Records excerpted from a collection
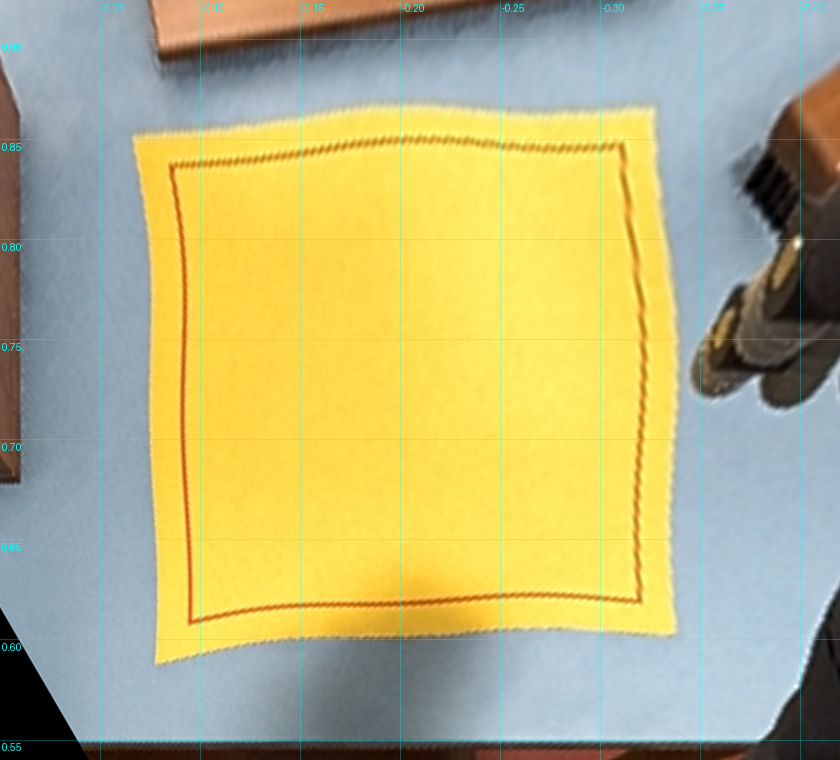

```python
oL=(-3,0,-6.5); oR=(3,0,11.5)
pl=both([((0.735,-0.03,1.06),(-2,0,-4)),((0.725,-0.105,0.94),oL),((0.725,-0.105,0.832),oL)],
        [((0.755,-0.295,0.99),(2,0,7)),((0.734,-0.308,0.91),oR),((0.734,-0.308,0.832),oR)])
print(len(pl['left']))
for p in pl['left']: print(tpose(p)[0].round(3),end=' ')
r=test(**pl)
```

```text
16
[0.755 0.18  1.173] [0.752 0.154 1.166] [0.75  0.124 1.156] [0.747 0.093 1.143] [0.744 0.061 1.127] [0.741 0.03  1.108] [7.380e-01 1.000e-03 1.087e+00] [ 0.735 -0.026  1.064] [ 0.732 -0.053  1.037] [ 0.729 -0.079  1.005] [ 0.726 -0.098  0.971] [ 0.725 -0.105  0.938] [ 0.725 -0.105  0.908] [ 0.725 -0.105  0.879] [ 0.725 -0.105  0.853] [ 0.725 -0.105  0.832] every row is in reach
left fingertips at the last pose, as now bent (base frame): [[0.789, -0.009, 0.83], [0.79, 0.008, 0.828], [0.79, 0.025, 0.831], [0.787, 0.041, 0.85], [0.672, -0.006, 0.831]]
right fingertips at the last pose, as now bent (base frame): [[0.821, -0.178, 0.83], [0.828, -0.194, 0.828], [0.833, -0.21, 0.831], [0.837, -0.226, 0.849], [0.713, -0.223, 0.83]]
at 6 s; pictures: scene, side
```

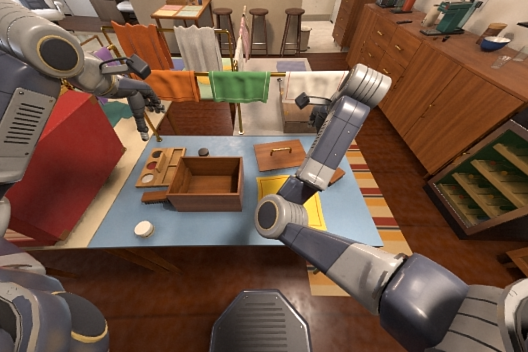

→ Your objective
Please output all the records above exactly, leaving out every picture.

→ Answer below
```python
oL=(-3,0,-6.5); oR=(3,0,11.5)
pl=both([((0.735,-0.03,1.06),(-2,0,-4)),((0.725,-0.105,0.94),oL),((0.725,-0.105,0.832),oL)],
        [((0.755,-0.295,0.99),(2,0,7)),((0.734,-0.308,0.91),oR),((0.734,-0.308,0.832),oR)])
print(len(pl['left']))
for p in pl['left']: print(tpose(p)[0].round(3),end=' ')
r=test(**pl)
```

```text
16
[0.755 0.18  1.173] [0.752 0.154 1.166] [0.75  0.124 1.156] [0.747 0.093 1.143] [0.744 0.061 1.127] [0.741 0.03  1.108] [7.380e-01 1.000e-03 1.087e+00] [ 0.735 -0.026  1.064] [ 0.732 -0.053  1.037] [ 0.729 -0.079  1.005] [ 0.726 -0.098  0.971] [ 0.725 -0.105  0.938] [ 0.725 -0.105  0.908] [ 0.725 -0.105  0.879] [ 0.725 -0.105  0.853] [ 0.725 -0.105  0.832] every row is in reach
left fingertips at the last pose, as now bent (base frame): [[0.789, -0.009, 0.83], [0.79, 0.008, 0.828], [0.79, 0.025, 0.831], [0.787, 0.041, 0.85], [0.672, -0.006, 0.831]]
right fingertips at the last pose, as now bent (base frame): [[0.821, -0.178, 0.83], [0.828, -0.194, 0.828], [0.833, -0.21, 0.831], [0.837, -0.226, 0.849], [0.713, -0.223, 0.83]]
at 6 s; pictures: scene, side
```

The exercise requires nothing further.